The Eureka City Council will, as always, tackle some exciting and important issues during tonight’s meeting, including a few items concerning the City’s water and sewer systems.
Homeowners have been freaking out on social media in recent weeks in response to proposed water and sewer tax hikes from the City of Eureka. The council will discuss the proposed rate increase during tonight’s meeting, but is not expected to make a decision on the matter as of yet.
Let’s take a look at that agenda!
Water and Wastewater Revenue Refunding Bonds
The council will start off tonight’s meeting with a request from staff to refinance a series of bonds related to the City’s Water and Wastewater funds.
In case you’re not aware (this reporter surely wasn’t), the City currently has four bonds, or debt obligations, related to the Water Fund and two bonds related to the Wastewater Fund. Each fiscal year, the City makes six separate principal and interest payments related to each bond. Since interest rates are lower than in years past, staff thought now would be a good time to refinance the City’s debt.
“This transaction is akin to a homeowner refinancing their mortgage for a lower rate/payment and it has no effect on the total debt owed by the City’s utilities,” Lane Millar, the City’s finance director, explained in an email to the Outpost. “The result of the two transactions is that the City will pay less in interest over the remaining life of the bonds. This will lower expenses in both the water and sewer funds.”
The City issued a Request for Proposals (RFP) earlier this year to find a bank willing to refinance the City’s debt at a lower rate. Last month, the City selected Signature Bank as the best option for the Water Fund and California Bank and Trust for the Wastewater Fund.
If approved, the proposed transactions will save the City more than $814,000 in interest expenses over the next 20 years.
“When combined, the current debt service payments, less receipts, will result in net cash flows of $18,589,570 [for the Water Fund] during the period of 04/01/2023 to 06/30/2043,” according to the staff report. “The total savings of the proposed transaction is approximately $142,619 with present value of savings of $184,269. …The total savings of the proposed transaction is approximately $671,820 [for the Wastewater Fund] with present value of savings of $545,959.”

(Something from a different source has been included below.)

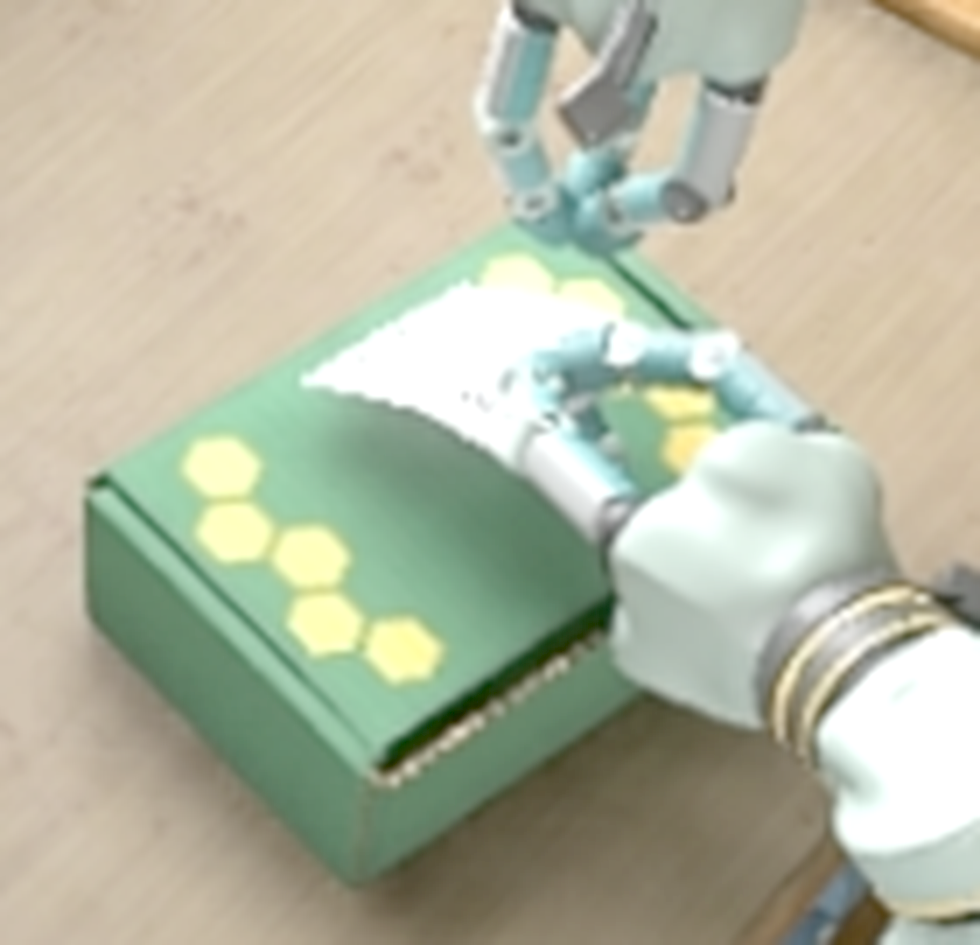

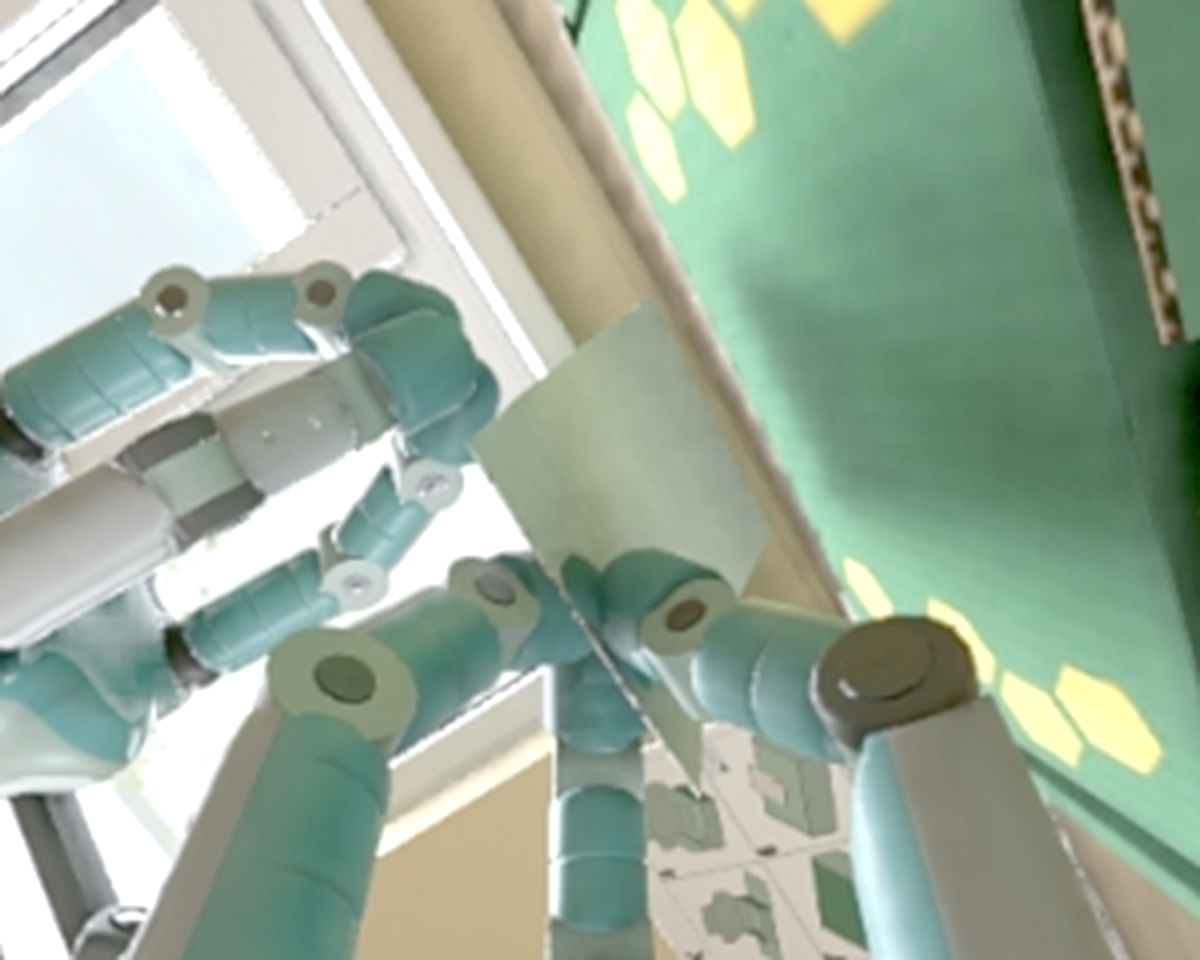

In the past, the City has issued bonds to fund major capital improvements for its water and wastewater systems. Millar noted that the staff is “not proposing to issue new debt in this case” but is instead “looking to lower the cost of the debt already incurred.”
The council will also receive a report on a recent water and sewer rate study during tonight’s meeting. The item is somewhat related to the aforementioned bond discussion, but the items will not directly impact one another, according to Millar.
“I hesitate to directly relate the refinancing to the rate study because I think they should be understood apart from one another,” he said. “What I mean [is], the interest savings are good, but they will occur between now and 2042. Since the rate study looks out five years, the refinancing will have no effect on the proposed rate changes.”
However, any effort to reduce costs to the water and sewer systems can reduce rate increases over the long run, he added.
Private Sewer Lateral Ordinance
The council will also consider a revision to the City’s Private Sewer Lateral Ordinance. The ordinance, adopted by the city council in 2019, shifted the responsibility of maintenance and repairs of the lower lateral – which is the sewer pipe connecting a property’s plumbing system to the public sewer main under the street – solely to the property owner.
Since the city adopted the ordinance, staff have reported ongoing issues with laterals not being replaced by property owners when they should be, largely due to the cost.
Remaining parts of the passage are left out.